Escribir por placer le permitía dejarse llevar ante la hoja en blanco; le permitía matar, ensalzar o tergiversar. Le ofrecía una sensación de libertad total, como si construyera un mundo paralelo, como si estuviera creando una fantasía en algún recóndito rincón del tiempo y el espacio que no supiera ubicar. Pero la consciencia de que allí había podido entrar otra persona, miles de ellas en realidad, era muy extraña, era incluso incómoda.
Ahora no dejaba de recordar que en su último libro había cambiado aquel tono dulce, cuidado y delicado por expresiones coloquiales, comentarios vulgares y un estilo desenfadado, humorístico y gamberro. Sí, esa era la palabra. Había escrito un libro gamberro. Fue solo para divertirse, con esas cosas de chicas que a todas han ruborizado en algún momento. Para reírse de sí misma y para ofrecer algo diferente, pero ahí estaba.
Su cara y su nombre eran públicos, entonces ¿buscaría la gente otras referencias suyas? ¿Les llevaría la curiosidad a conseguir los otros dos títulos que había publicado? Posiblemente. “¡Qué desastre!”.
Había pasado de escribir sobre los detalles más bonitos y mágicos de la maternidad a contar con qué tipo de hombres solía quedar, cómo sacar partido a las bolas chinas o peor, incluso había aireado sus fantasías más íntimas. Sin duda era un desastre. Ahora todo eso estaba por ahí, al alcance de cualquiera y lo que parecía divertido en un principio, se le antojaba vergonzante.
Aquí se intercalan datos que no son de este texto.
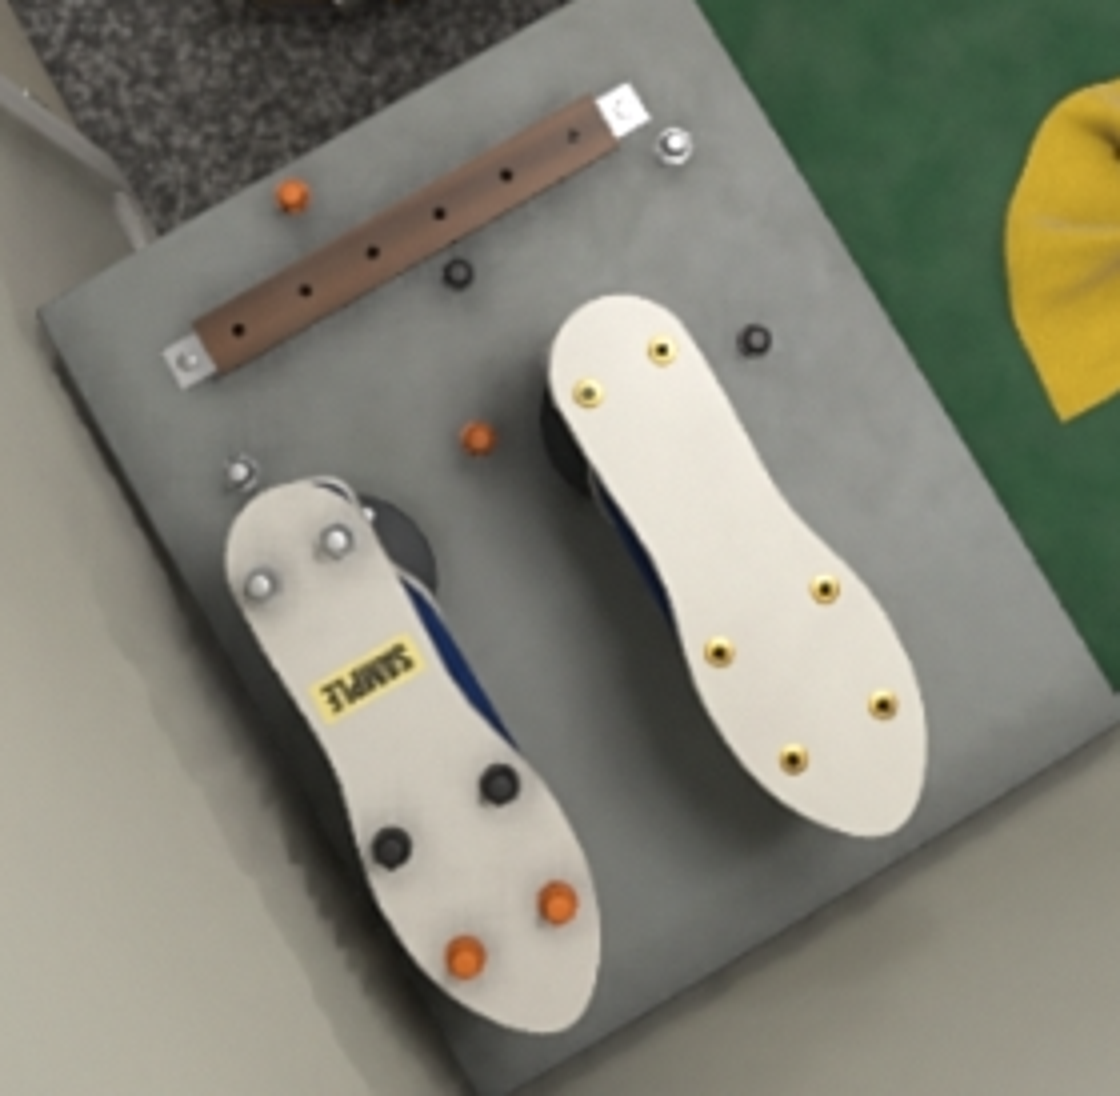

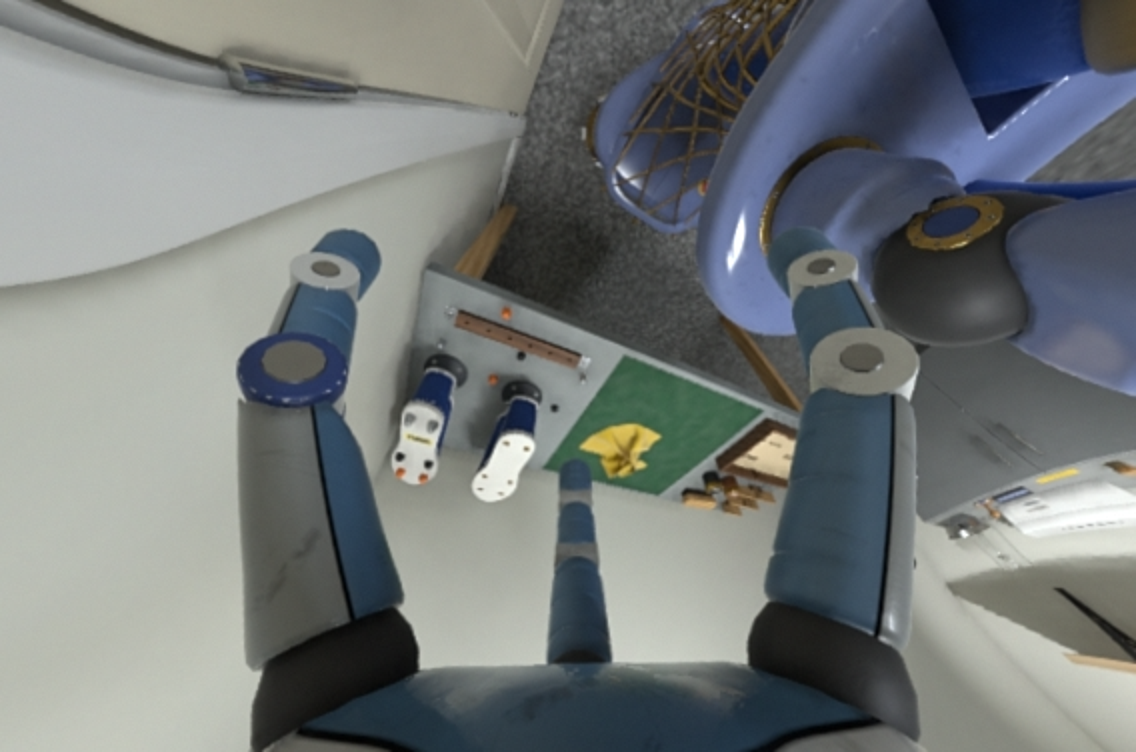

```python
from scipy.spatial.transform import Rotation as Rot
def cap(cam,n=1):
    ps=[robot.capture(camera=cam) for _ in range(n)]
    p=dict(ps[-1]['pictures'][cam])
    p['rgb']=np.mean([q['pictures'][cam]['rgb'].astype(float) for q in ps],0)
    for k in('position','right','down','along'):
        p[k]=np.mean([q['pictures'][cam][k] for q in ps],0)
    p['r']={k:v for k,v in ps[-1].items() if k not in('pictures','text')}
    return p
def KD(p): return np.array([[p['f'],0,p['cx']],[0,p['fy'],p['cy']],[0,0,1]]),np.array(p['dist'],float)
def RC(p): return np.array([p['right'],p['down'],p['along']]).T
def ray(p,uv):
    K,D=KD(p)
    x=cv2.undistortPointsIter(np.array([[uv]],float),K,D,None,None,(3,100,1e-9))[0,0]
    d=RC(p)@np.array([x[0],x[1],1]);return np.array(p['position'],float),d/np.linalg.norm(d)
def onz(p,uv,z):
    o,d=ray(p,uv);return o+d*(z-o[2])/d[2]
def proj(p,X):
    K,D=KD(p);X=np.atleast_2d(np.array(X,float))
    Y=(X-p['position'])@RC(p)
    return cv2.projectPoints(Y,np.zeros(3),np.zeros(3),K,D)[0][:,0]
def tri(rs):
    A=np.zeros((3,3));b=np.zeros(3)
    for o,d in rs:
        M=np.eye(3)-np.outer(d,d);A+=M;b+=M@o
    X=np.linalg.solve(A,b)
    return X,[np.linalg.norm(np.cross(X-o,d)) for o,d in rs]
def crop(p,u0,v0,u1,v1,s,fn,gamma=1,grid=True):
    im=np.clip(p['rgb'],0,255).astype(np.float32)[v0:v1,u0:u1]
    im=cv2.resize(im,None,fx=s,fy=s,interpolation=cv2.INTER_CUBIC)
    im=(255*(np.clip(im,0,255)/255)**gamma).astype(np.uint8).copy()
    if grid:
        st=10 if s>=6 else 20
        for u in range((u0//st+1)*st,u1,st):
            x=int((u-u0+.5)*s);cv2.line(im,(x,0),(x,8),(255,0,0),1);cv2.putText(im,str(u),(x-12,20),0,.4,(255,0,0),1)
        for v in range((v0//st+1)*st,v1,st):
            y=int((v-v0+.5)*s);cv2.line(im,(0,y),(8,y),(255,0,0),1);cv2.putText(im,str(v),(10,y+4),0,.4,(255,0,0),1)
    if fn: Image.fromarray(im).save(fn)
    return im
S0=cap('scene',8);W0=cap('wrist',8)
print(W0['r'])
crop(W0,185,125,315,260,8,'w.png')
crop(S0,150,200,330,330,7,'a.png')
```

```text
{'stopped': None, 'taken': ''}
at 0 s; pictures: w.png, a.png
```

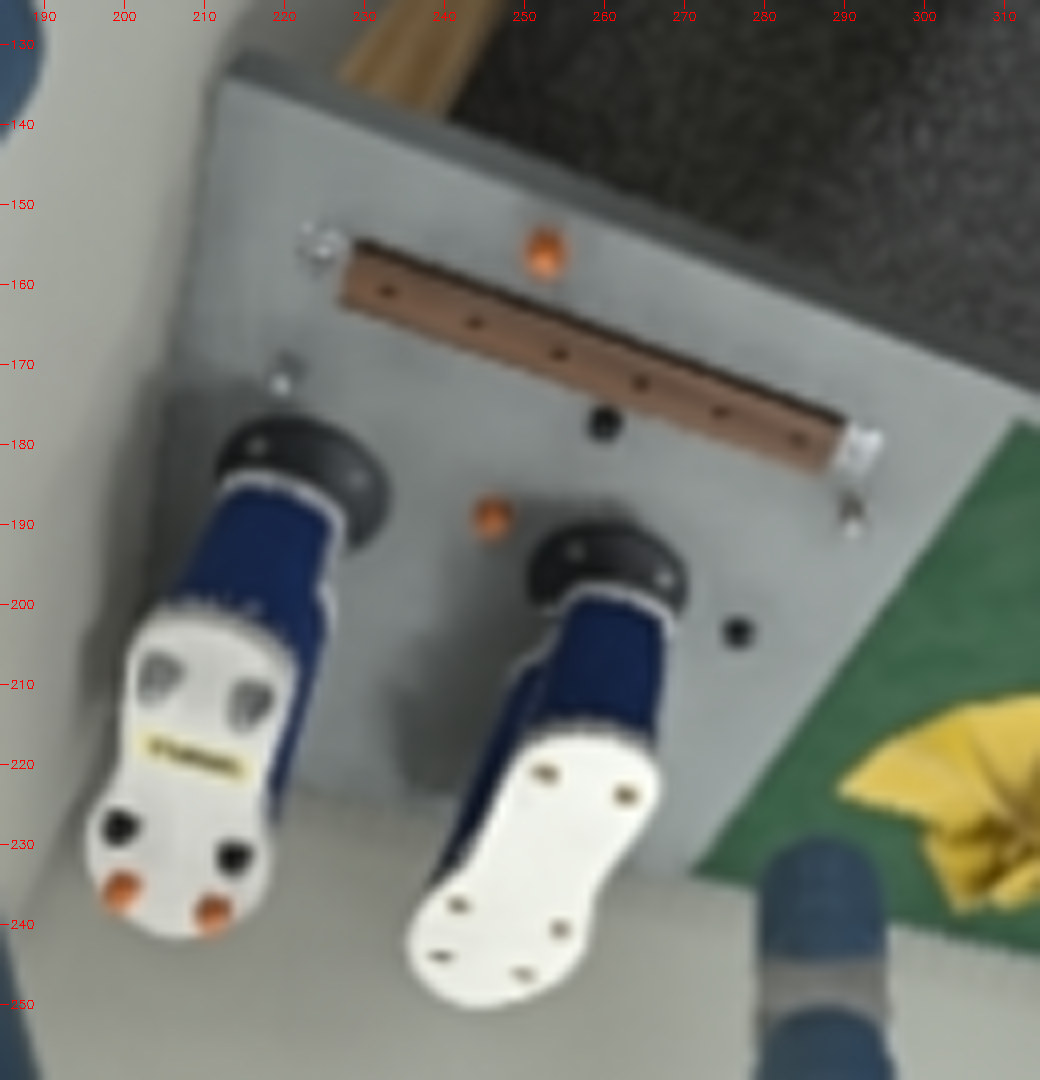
¿Eso lo sabían los autores? ¿En qué momento de esos años le advirtieron de que algo así podía pasar? Estaba bien la fantasía de que diferentes desconocidos leyeran las páginas que salían de su ordenador pero, en el momento en el que su identidad se había visto tan expuesta, la cosa cambiaba.
Pensaba en la pobre y prolífica Agatha Christie, a quien se le atribuía un deseo oculto por presenciar algún morboso asesinato o participar en él, después de que sus novelas describieran decenas de ellos, a cuál más complejo.
No había ya ninguna duda. La fina línea entre ser capaz de escribir libros y conseguir que otros lean esos libros se estaba desdibujando. Sin embargo, para conocer el resultado de todo aquello todavía tendría que esperar un poco más.